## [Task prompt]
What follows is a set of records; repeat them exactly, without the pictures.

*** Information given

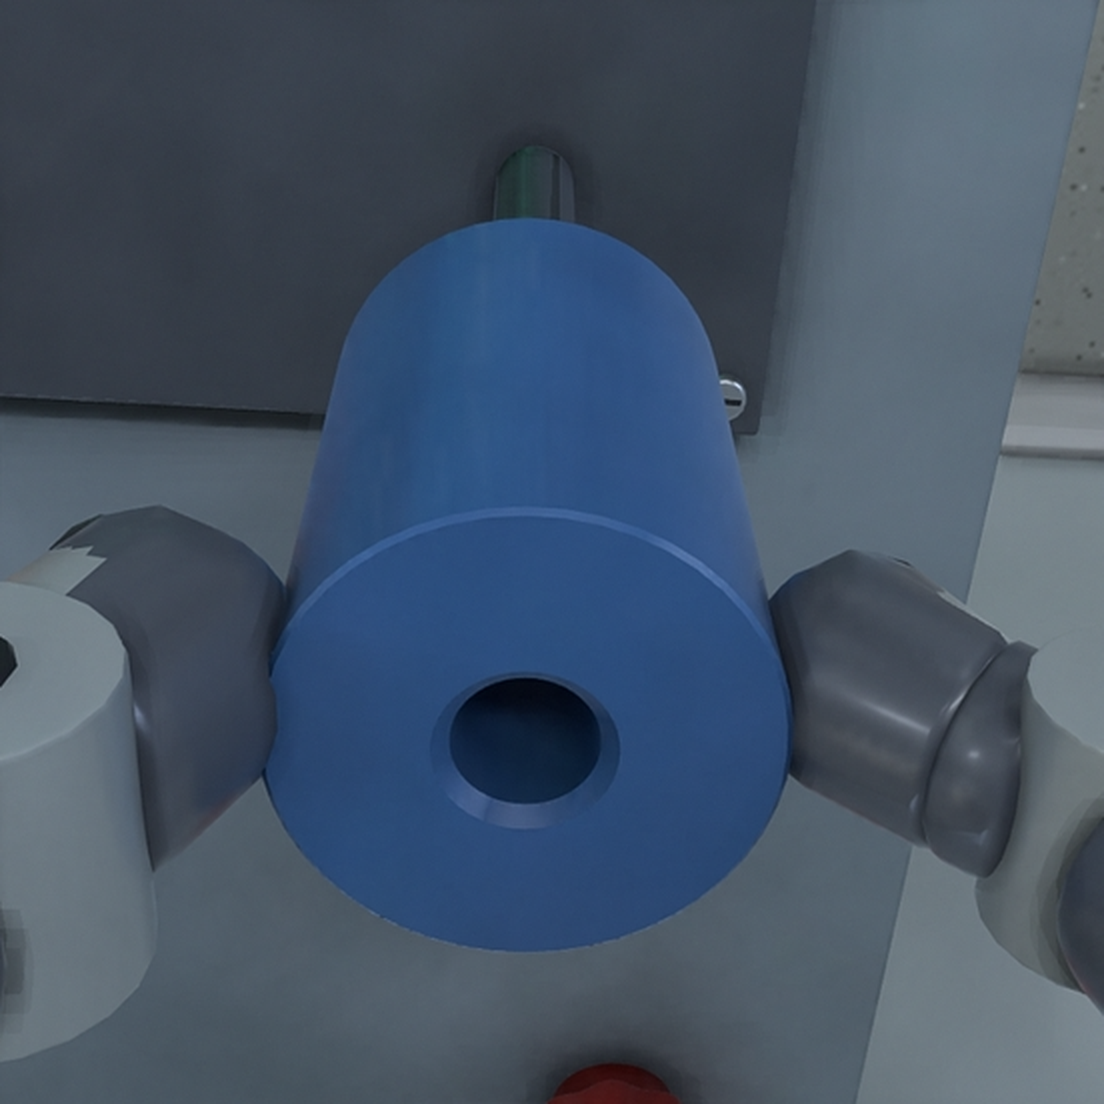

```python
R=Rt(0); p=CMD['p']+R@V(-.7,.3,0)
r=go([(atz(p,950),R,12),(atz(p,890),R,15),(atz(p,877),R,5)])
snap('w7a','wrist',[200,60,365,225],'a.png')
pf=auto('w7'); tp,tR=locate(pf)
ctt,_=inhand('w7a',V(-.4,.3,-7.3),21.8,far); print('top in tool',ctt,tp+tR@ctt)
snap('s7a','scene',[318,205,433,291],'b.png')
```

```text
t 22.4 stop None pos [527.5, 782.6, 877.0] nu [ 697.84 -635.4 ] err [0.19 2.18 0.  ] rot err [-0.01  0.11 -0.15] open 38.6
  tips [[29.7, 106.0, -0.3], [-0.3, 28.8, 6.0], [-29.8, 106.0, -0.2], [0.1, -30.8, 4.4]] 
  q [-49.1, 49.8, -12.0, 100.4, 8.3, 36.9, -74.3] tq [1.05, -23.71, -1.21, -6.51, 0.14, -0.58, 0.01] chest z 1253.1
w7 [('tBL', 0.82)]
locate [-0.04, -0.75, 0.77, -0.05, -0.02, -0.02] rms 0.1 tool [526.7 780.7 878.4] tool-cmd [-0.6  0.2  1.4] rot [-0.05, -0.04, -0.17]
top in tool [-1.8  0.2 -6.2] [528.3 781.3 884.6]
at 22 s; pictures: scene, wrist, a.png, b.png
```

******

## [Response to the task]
```python
R=Rt(0); p=CMD['p']+R@V(-.7,.3,0)
r=go([(atz(p,950),R,12),(atz(p,890),R,15),(atz(p,877),R,5)])
snap('w7a','wrist',[200,60,365,225],'a.png')
pf=auto('w7'); tp,tR=locate(pf)
ctt,_=inhand('w7a',V(-.4,.3,-7.3),21.8,far); print('top in tool',ctt,tp+tR@ctt)
snap('s7a','scene',[318,205,433,291],'b.png')
```

```text
t 22.4 stop None pos [527.5, 782.6, 877.0] nu [ 697.84 -635.4 ] err [0.19 2.18 0.  ] rot err [-0.01  0.11 -0.15] open 38.6
  tips [[29.7, 106.0, -0.3], [-0.3, 28.8, 6.0], [-29.8, 106.0, -0.2], [0.1, -30.8, 4.4]] 
  q [-49.1, 49.8, -12.0, 100.4, 8.3, 36.9, -74.3] tq [1.05, -23.71, -1.21, -6.51, 0.14, -0.58, 0.01] chest z 1253.1
w7 [('tBL', 0.82)]
locate [-0.04, -0.75, 0.77, -0.05, -0.02, -0.02] rms 0.1 tool [526.7 780.7 878.4] tool-cmd [-0.6  0.2  1.4] rot [-0.05, -0.04, -0.17]
top in tool [-1.8  0.2 -6.2] [528.3 781.3 884.6]
at 22 s; pictures: scene, wrist, a.png, b.png
```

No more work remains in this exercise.